Residents pack town hall meeting to discuss public safety

Residents pack town hall meeting to discuss public safety

MEMPHIS, Tenn. (WMC) - Some Memphis residents packed a town hall meeting Thursday to learn more about keeping their neighborhoods safe.

“Well we’ve had a lot of car break-ins in my neighborhood,” said Victoria Beard, who lives in the Fox Meadows community.

Beard was one of several people who came out to Shelby County Commissioners Van Turner and Eddie Jones town hall meeting.

Both commissioners have 25 sky cop cameras designated for their district and wanted input from citizens about where to put them.

“But we always caution the citizens that cameras are not a substitution for strong communities, strong neighborhoods,” said Deputy Chief Dan Crowe, Memphis Police Department.

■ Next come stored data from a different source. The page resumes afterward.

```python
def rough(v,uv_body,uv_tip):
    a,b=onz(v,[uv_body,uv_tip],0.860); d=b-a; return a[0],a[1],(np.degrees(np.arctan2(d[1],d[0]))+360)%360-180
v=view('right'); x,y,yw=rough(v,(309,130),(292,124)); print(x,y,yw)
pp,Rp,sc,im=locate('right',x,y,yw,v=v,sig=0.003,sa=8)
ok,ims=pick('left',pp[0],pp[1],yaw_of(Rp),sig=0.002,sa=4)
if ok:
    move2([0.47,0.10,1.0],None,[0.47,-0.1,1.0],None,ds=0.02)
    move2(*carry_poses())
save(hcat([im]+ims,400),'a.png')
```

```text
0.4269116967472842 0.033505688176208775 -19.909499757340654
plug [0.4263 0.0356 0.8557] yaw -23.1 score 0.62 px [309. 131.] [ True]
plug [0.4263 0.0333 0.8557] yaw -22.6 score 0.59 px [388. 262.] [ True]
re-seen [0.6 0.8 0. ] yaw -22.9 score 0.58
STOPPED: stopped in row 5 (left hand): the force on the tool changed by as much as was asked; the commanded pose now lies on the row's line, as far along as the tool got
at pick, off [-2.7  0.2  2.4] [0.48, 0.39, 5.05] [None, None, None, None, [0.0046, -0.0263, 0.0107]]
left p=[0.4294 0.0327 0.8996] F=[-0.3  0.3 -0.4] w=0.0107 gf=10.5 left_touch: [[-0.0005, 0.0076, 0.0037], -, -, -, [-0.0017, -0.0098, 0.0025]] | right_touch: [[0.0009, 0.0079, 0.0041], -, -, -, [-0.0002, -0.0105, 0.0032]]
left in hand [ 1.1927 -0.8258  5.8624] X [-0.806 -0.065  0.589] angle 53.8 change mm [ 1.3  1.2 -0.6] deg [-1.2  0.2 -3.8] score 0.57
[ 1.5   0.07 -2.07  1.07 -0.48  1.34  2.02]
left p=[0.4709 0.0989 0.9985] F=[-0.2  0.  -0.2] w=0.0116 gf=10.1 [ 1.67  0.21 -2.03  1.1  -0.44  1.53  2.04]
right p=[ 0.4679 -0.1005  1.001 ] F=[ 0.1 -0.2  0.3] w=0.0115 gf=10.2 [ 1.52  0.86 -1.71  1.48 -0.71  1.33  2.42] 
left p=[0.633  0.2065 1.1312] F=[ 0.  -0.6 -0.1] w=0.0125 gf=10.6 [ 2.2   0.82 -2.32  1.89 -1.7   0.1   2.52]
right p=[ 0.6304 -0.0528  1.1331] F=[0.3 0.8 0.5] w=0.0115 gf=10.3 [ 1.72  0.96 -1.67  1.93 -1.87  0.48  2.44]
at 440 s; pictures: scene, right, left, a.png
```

While sky cop cameras were on the flyer, something else was on the minds of these citizens.

“Well I wanted to see what was going on as far as safety for the neighborhood where the cameras are going to be and feel a little more safe in the neighborhood and I also wanted to find out more as far as the wheel tax,” said Beard.

County commissioners are discussing a current proposal on the table that would raise the existing $50 county wheel tax, paid through car registrations, by $20.

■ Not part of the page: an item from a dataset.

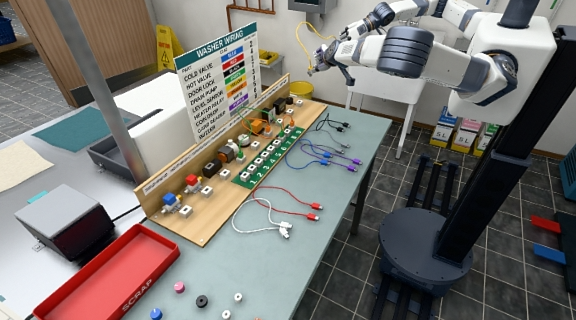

If passed, $50 of the wheel tax would continue to fund education and revenue from the additional $20 would fund MATA.

Commissioners will discuss it further Monday.

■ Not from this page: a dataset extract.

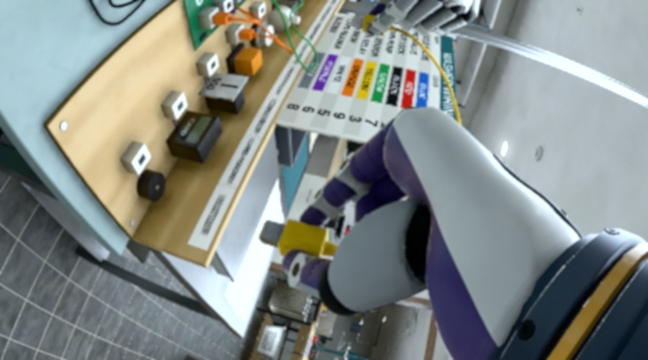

“I don't understand the rush to do this in January and it don't take effect until July. Give us an opportunity to look at other options,” said Jones.

Shelby County Mayor Lee Harris pitched a different option. He wants to charge every household a $145 sustainability fee after their second vehicle registration.

Commissioner Jones told the audience he seriously doubts if the mayor’s plan will come to fruition.

As far as the sky cop cameras are concerned, Commissioner Jones says he wants to give priority to locations where illegal dumping is an issue.

MPD also has a few locations that they have identified as “hot spots” that may need the cameras as well.